光太はそんな千里を見て、(なんでこの人、ただの風邪薬を買いに来ただけなのに、さらに重症になっているのさ!?)と思った。



「ふう・・・・すっきりした・・・・!」


 計里が出した、風邪薬と傷薬により、千里の風邪と身体のダメージは完治した。

風邪が治ったというのは目で見てわからないが、千里が自分自身の全身にベトベトと塗った傷薬により、計里とのケンカによって負った彼の体中の傷がすぐに癒えていったのは光太の目にも見て取れた。


「うわ・・・凄い!どうなっているの!?」

「なぁ?凄いだろ!さすが壱発屋という名は伊達じゃないな」


 光太も千里も薬の絶大的な効果に感動の声を上げていた。


「ほら、これでいいだろ?治ったなら早く帰りな」

「ああそうだな」

 

 計里が「これであんたらの目的達成しただろ」と言うような感じで彼らを帰るように促した。


「そうですね。これで明日の講義にも行けますね」

 

 そんな事を光太が言い出したせいで、千里は顔をしかめた。


「嫌な事思い出させるな・・・・君は」

「そのためにここに来たんでしょうが!」

「ああ、そうだ。計里さ、この光太もこの店を今度、利用できるようにしておいてよ。」

 

 怒る光太を無視して、この店の美少女に向かって千里はそう言った。


「ああ、そう。わかったよ。えーと名前は・・・・童貞君でいいの?」

「天野光太です!あ、ま、の、こ、う、た!」


 光太は強めの口調で自分自身の名前をしっかり、計里に伝えた。


「はいはい・・・・じゃあ、涼先輩にもよろしくね」

『じゃあな、千里と童貞ボーイ!』


 店を出ようとした彼らは計里の声に続いて、九十九のテレパシーが聞こえたので振り返った。先ほどまでいなかったはずの化猫が計里の足元にいて尻尾をなびかせていた。どうやって消したのか、先ほどまであったはずの額の「肉」の字は既に消えていた。

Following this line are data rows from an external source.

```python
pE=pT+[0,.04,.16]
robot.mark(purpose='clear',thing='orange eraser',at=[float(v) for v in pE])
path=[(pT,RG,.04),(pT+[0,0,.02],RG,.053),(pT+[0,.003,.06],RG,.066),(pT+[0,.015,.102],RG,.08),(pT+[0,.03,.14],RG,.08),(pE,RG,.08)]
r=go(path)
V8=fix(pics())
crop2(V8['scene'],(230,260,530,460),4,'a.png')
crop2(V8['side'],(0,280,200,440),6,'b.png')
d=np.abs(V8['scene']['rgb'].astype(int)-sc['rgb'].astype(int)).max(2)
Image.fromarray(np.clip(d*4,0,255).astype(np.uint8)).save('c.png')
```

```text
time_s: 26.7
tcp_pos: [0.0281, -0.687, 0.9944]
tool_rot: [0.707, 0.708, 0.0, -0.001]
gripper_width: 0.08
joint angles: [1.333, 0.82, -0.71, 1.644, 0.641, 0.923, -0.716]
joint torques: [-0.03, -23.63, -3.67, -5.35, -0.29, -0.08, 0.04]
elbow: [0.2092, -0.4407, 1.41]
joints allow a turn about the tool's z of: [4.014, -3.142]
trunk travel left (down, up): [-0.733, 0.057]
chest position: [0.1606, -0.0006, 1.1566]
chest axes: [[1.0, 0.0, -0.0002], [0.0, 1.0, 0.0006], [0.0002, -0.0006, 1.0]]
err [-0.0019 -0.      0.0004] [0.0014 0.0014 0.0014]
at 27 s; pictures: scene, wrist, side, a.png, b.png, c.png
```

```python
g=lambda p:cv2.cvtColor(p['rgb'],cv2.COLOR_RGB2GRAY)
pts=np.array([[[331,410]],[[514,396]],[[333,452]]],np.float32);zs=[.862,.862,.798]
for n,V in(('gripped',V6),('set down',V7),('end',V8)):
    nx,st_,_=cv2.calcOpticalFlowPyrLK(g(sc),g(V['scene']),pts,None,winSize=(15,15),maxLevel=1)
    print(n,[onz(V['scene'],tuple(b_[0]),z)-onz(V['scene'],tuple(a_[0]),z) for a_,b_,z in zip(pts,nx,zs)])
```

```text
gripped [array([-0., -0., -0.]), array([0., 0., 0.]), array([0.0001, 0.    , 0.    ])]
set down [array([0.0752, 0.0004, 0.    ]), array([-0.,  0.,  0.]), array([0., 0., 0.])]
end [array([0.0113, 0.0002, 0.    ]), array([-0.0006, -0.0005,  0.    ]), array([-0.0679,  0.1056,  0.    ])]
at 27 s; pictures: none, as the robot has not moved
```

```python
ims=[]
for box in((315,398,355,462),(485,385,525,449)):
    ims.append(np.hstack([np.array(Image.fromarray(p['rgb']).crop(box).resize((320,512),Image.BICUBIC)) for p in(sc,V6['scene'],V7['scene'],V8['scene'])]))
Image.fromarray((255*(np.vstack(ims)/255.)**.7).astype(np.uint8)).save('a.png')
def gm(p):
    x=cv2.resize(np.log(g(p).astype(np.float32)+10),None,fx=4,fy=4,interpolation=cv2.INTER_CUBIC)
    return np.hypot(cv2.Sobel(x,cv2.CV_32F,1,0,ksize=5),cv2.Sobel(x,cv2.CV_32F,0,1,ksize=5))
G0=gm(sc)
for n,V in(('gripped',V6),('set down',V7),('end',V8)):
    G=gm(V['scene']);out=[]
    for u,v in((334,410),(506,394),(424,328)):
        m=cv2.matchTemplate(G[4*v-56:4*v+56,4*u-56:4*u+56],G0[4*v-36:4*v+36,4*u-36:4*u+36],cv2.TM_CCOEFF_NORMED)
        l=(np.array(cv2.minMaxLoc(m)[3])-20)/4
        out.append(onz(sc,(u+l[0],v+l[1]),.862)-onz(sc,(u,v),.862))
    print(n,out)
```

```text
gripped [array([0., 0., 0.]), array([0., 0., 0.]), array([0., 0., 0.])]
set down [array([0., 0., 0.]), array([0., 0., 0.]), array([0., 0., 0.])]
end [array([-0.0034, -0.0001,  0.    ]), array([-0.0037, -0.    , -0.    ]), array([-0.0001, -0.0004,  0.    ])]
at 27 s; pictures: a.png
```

(・・・・俺って今日は化猫と可愛い女の子にまで童貞扱いされちゃったんだよな・・・・)

 そんな悲しい事を考えながら光太が帰り道を歩いていた時だ。一緒に歩いていた千里が立ち止まって壱発屋の方向を振り向いて見ていた。光太がそんな千里に向かって声をかけた。


「どうしたんですか?」

「近いうちにまた壱発屋に行かなきゃならないかもしれない・・・・」

「それどういう意味です?またなんか風邪でも引くんです?」

「いや・・・そういう意味じゃない・・・でも何故かそういう気がするだけだ・・・・」

「?」


 光太には千里の言葉の意味がわかっていなかった。しかし、それを言った千里にも何故自分がそんな事を言ったのか、この時はまだよくわかっていなかった。




 その夜の事である。彼らは二人、居間で夕飯を食べ終わった。


「光太の作った、オムライス。美味しかったよ。ホント、君は良い主夫になれるかもよ」

「いやーそんな・・・・」


 またも千里は光太の手料理を褒めていた。光太も満更ではないような感じで照れていた。光太が食器を下げようとした時だ。電源が入ったままになっていた居間のテレビから知っている場所の名前が聞こえてきた。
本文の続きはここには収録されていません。